Il bambino, in quanto essere grezzo, racchiude in sé una potenza vitale straordinaria, che però se lasciata a se stessa senza la sponda dell’adulto inevitabilmente degenera in dispotismo, in egocentrismo e in violenza.
L’educazione è allora un delicato equilibrio fra ascolto e intervento, fra accoglienza e orientamento dell’originalità unica del bambino. Essa è come il letto del fiume che dà la forma all’acqua, che le permette di scorrere libera, pur entro un solco e una direzione.
L’educazione nella sua essenza è un atto di amore incondizionato, che rispetta la particolarità unica dell’altro ma al tempo stesso grazie al legame ne limita la potenza distruttiva.
Il bambino perfetto: solitudine senza empatia
Il “bambino perfetto” è invece un bambino solo, abbandonato a se stesso, anche se curato di tutto punto negli aspetti materiali. Egli viene viziato e messo nella posizione dell’idolo, quindi privato della possibilità di evolvere grazie al legame con l’adulto.
Questo bambino non può che sviluppare una personalità narcisistica, il cui unico orizzonte è il proprio bisogno, il proprio impulso e la propria volontà. Tutto ciò che si frappone fra sé e l’obiettivo non esiste o va tolto di mezzo, anche con la violenza.
Se l’altro si è palesato solo nella forma di mezzo di soddisfazione di bisogni (o peggio come colui che cerca soddisfazione e riscatto delle proprie frustrazioni in lui) la nozione di alterità non si sviluppa, perché viene inglobata onnipotentemente nel sè.
L’altro è un mezzo, uno strumento, oppure una sanguisuga, un parassita. In ogni caso non rappresenta una figura umana, che esiste, che c’è, che si rispetta e si ama.

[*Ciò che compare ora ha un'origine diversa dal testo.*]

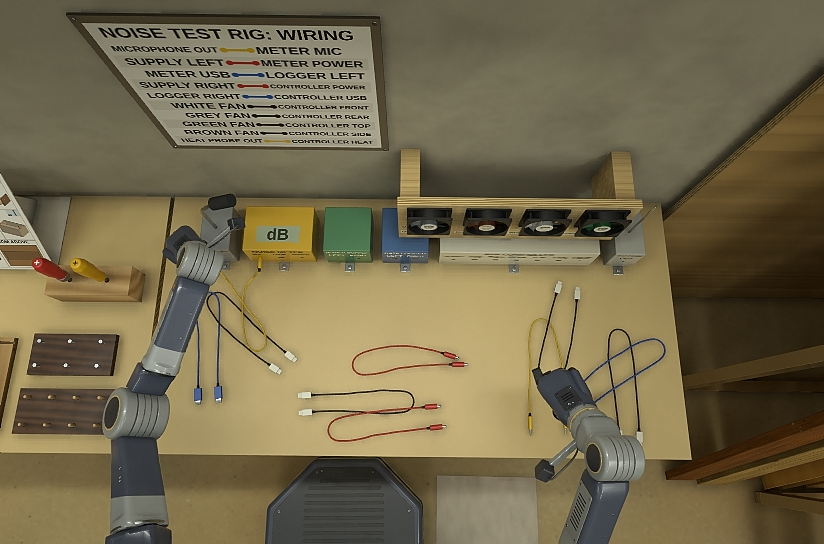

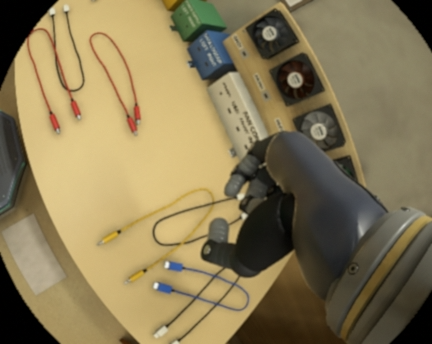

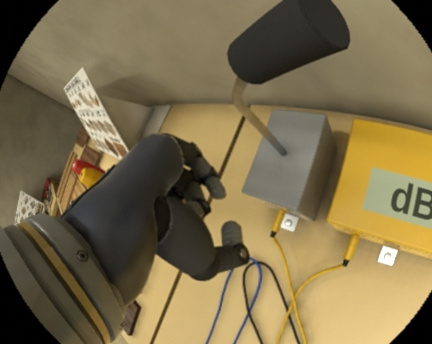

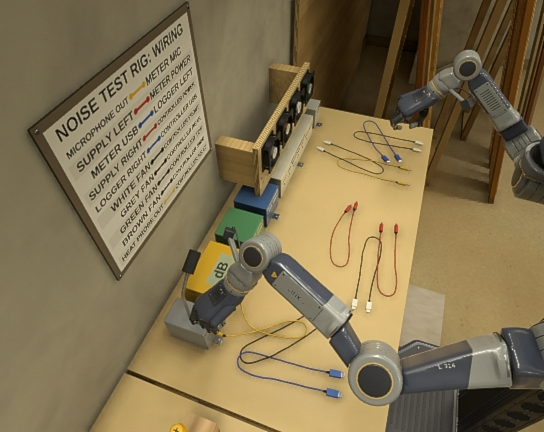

La totale mancanza di empatia del “bambino re” e del futuro ragazzino disagiato e sociopatico ha qui la sua radice.
Infatti molta della violenza che vediamo oggi avviene così, con noncuranza, come se l’altro appunto non esistesse davvero, non fosse un compagno che condivide la medesima natura vivente ma un mero bersaglio, un oggetto da spazzare via come una cosa (se infastidisce o se solo se ne ha voglia).
Forza di volontà o volontà di potenza?
Susanna Tamaro nota come oggi si sia sostituita alla forza di volontà, esito dell’educazione, la volontà di potenza.
La forza di volontà è frutto dell’educazione perché comporta la voglia di migliorarsi, di imparare dall’altro.
Essa è apertura, è possibilità di sviluppo e di affinamento, è umiltà, è voglia di capire e imparare davvero.
È al fondo coscienza di sè stessi, quella che consente il dominio su di sé e sui propri istinti.
La volontà di potenza invece è acefala, si concretizza nella prepotenza senza pensiero e senza capacità di autocontrollo.
Oggi purtroppo molte persone sono già adulte e figlie della progressiva e inarrestabile eclissi dell’educazione.
Molti contesti educativi e di cura come la famiglia, la scuola e persino la psicoterapia galleggiano in un “lascia fare” molle e disimpegnato o si riappropriano del peggio del peggio della cultura educativa autoritaria.
Se vogliamo ripristinare un equilibrio e una società meno violenta è allora quantomai necessario riscoprire l’esistenza del bene e del male e del loro complesso intreccio nella psiche umana.
Tale consapevolezza può portare a rinunciare all’ideale del bambino perfetto e a rimboccarsi le maniche per tornare a essere figure autorevoli (non autoritarie ma nemmeno fragili e disimpegnate).